Frequency scaling this to ω_{c} = 1/RC = 1 and forming the power ratio gives,

$|A|^2=\frac{1}{1+\left( {\omega \over \omega_c} \right)^2} = \frac{1}{1+\omega^2}$

In decibels this becomes,

$10\log \left({\frac{1}{1+\omega^2}}\right)$

or expressed as a loss,

$L=10\log \left({1+\omega^2}\right) \ \mathrm{dB}$

At frequencies well above ω=1, this simplifies to,

$L \approx 10\log \left(\omega^2\right)= 20\log \omega \ \mathrm{dB}$

Roll-off is given by,

$\Delta L = 20\log \left( {\omega_2 \over \omega_1} \right) \ \mathrm{dB/interval_{2,1}}$

For a decade this is;

$\Delta L = 20\log 10 = 20 \ \mathrm{dB/decade}$

and for an octave,

$\Delta L = 20\log 2 \approx 6.0206 \ \mathrm{dB/8ve}$

==Higher order networks==

Multiple order RC filter buffered between stages.

Roll-off graph of higher-order low-pass filters showing various rates of roll-off

A higher order network can be constructed by cascading first-order sections together.

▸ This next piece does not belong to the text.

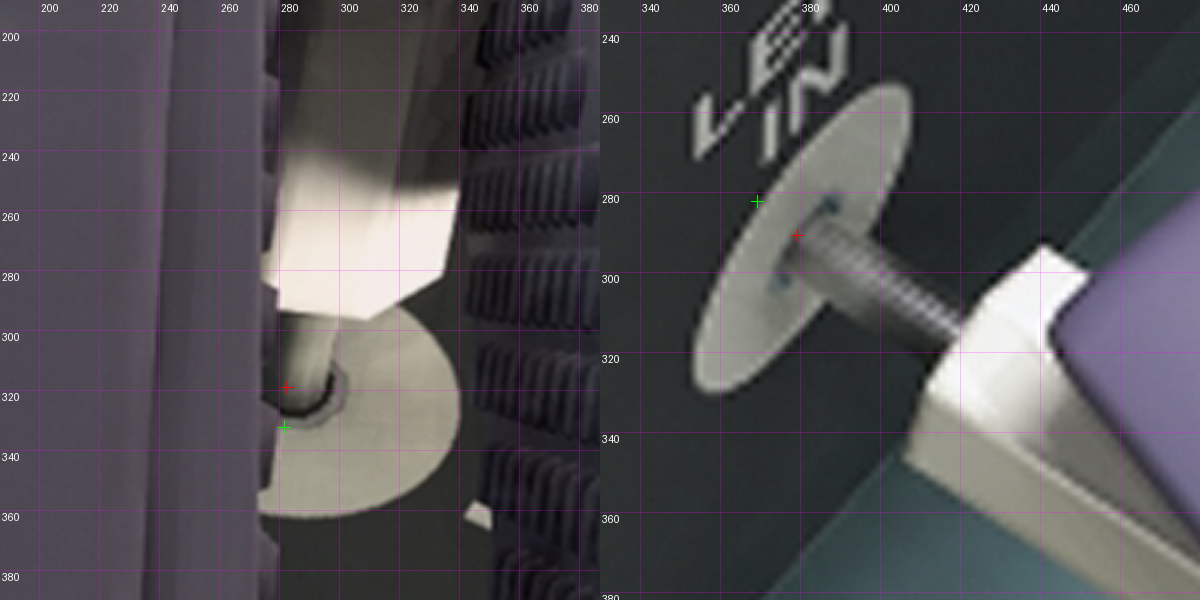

If a unity gain buffer amplifier is placed between each section (or some other active topology is used) there is no interaction between the stages. In that circumstance, for n identical first-order sections in cascade, the voltage transfer function of the complete network is given by;

$A_{\mathrm T}=A^n$

consequently, the total roll-off is given by,

$\Delta L_\text{T} = n \, \Delta L = 20n \text{ dB/decade} \approx 6n \text{ dB/octave}$

A similar effect can be achieved in the digital domain by repeatedly applying the same filtering algorithm to the signal.

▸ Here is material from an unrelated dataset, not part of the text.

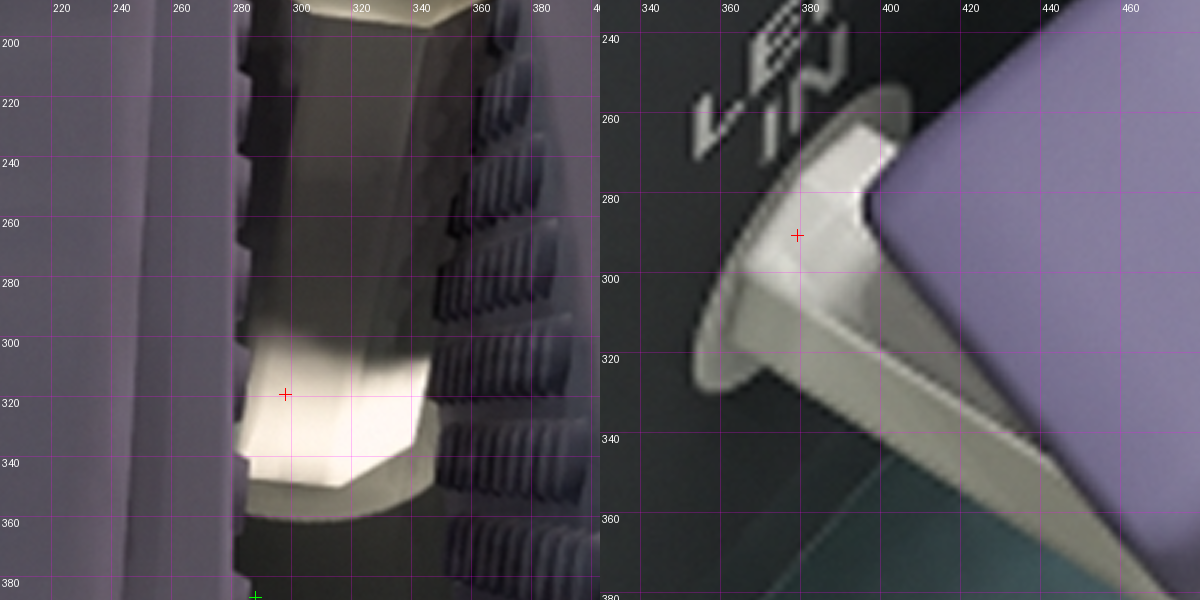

LC low-pass ladder circuit. Each element (that is L or C) adds an order to the filter and a pole to the driving point impedance.

The calculation of transfer function becomes somewhat more complicated when the sections are not all identical, or when the popular ladder topology construction is used to realise the filter. In a ladder filter each section of the filter has an effect on its immediate neighbours and a lesser effect on more remote sections so the response is not a simple A^{n} even when all the sections are identical. For some filter classes, such as the Butterworth filter, the insertion loss is still monotonically increasing with frequency and quickly asymptotically converges to a roll-off of 20n dB/decade, but in others, such as the Chebyshev or elliptic filter the roll-off near the cut-off frequency is much faster and elsewhere the response is anything but monotonic. Nevertheless, all filter classes eventually converge to a roll-off of 20n dB/decade theoretically at some arbitrarily high frequency, but in many applications this will occur in a frequency band of no interest to the application and parasitic effects may well start to dominate long before this happens.

==Applications==
Filters with a high roll-off were first developed to prevent crosstalk between adjacent channels on telephone FDM systems. Roll-off is also significant on audio loudspeaker crossover filters: here the need is not so much for a high roll-off but that the roll-offs of the high frequency and low-frequency sections are symmetrical and complementary. An unusual need for high roll-off arises in EEG machines. Here the filters mostly make do with a basic 20 dB/decade roll-off, however, some instruments provide a switchable 35 Hz filter at the high frequency end with a faster roll-off to help filter out noise generated by muscle activity.